In Panther and Tiger, you use Internet Connect to configure a VPN; in Leopard, VPN service is an option in the Network preference pane displayed like another network adapter. (If you don’t see a VPN service in the adapter list, click the + [plus sign] at lower left, select VPN from the Interface menu, and choose L2TP over IPsec or PPTP from the VPN Type menu as appropriate.)

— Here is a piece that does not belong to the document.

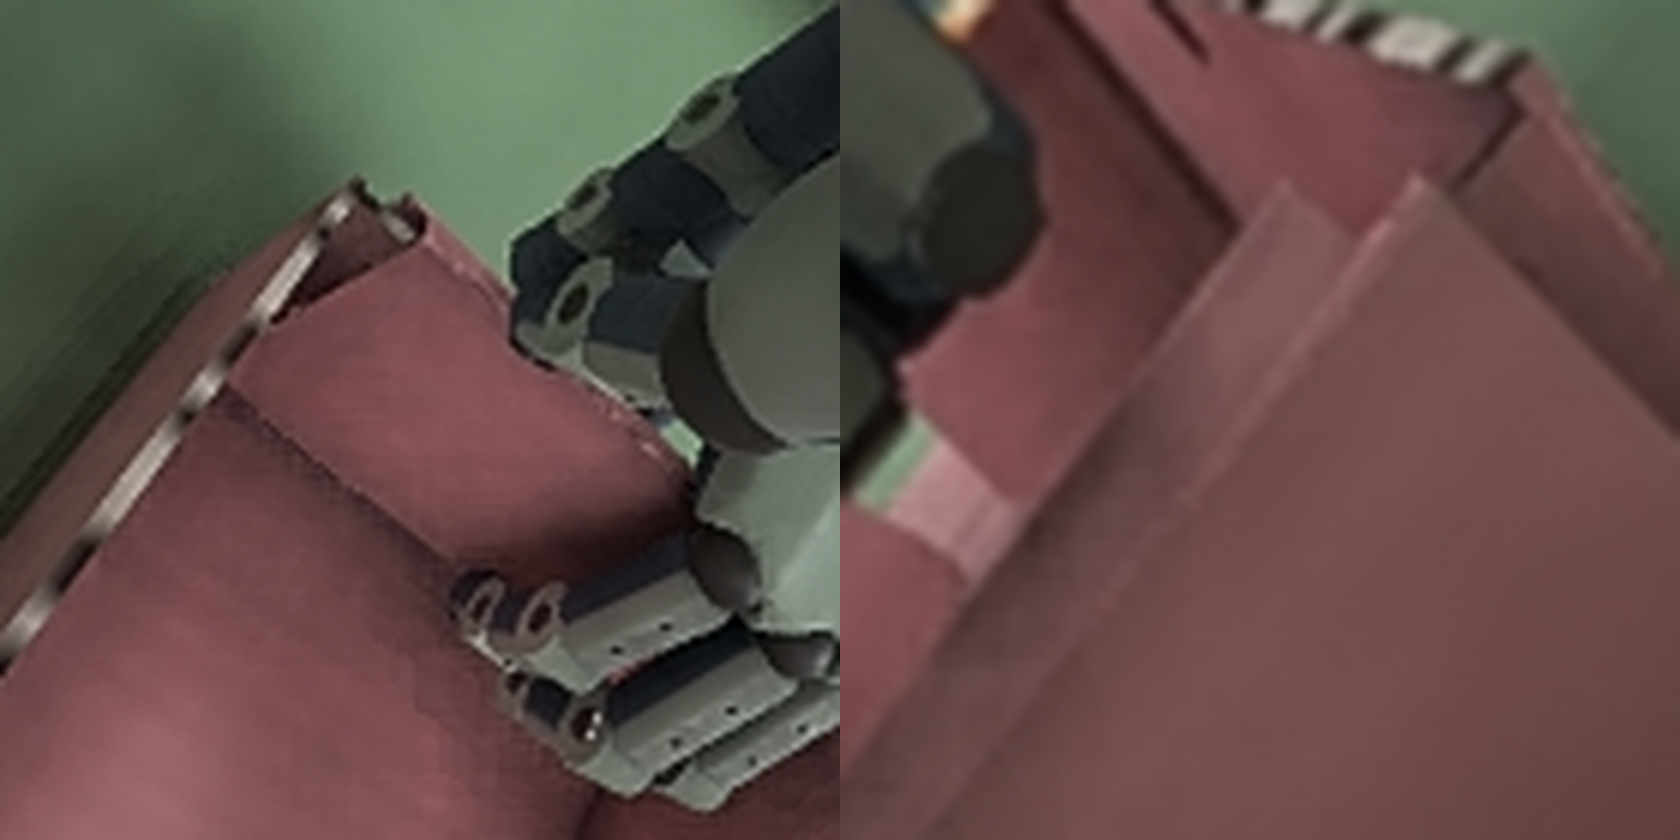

But here’s the rub with the iPhone. While a VPN is the best overall solution, Apple hasn’t made it easy to keep a VPN active while you roam, which could lead to you browsing with the VPN off unintentionally. Because the iPhone is so good at roaming between EDGE and any available Wi-Fi network you’ve chosen to join before, your VPN connection is liable to break during any of these network switchovers. Some corporate software is designed to work on mobile devices and maintain a continuous connection back to the enterprise network regardless of your connection media – Ethernet, Wi-Fi, cellular, or other. But Apple and AT&T haven’t provided this kind of flexibility yet. With the addition of third-party software for the iPhone in February 2008, developers might be able to extend this flexibility to the device.
In the meantime, you need to pay attention to your VPN connection before each browsing session if you’re concerned about the issues I raise in this article. A security expert I consulted suggests that the EDGE network is generally secure – some heavy resources need to be brought to bear to break its encryption and then only for a single device – but Wi-Fi is wide open.
Macworld Optimism — With the release of the iPhone development kit due in February, and a preview of it likely part of the Macworld Expo keynote, I can only hope that some of the rough edges that expose data and passwords of the unwary at the show can be fixed through third-party software that will make networked data transfer that much easier to keep private at events like Macworld – and at your neighborhood hot spot.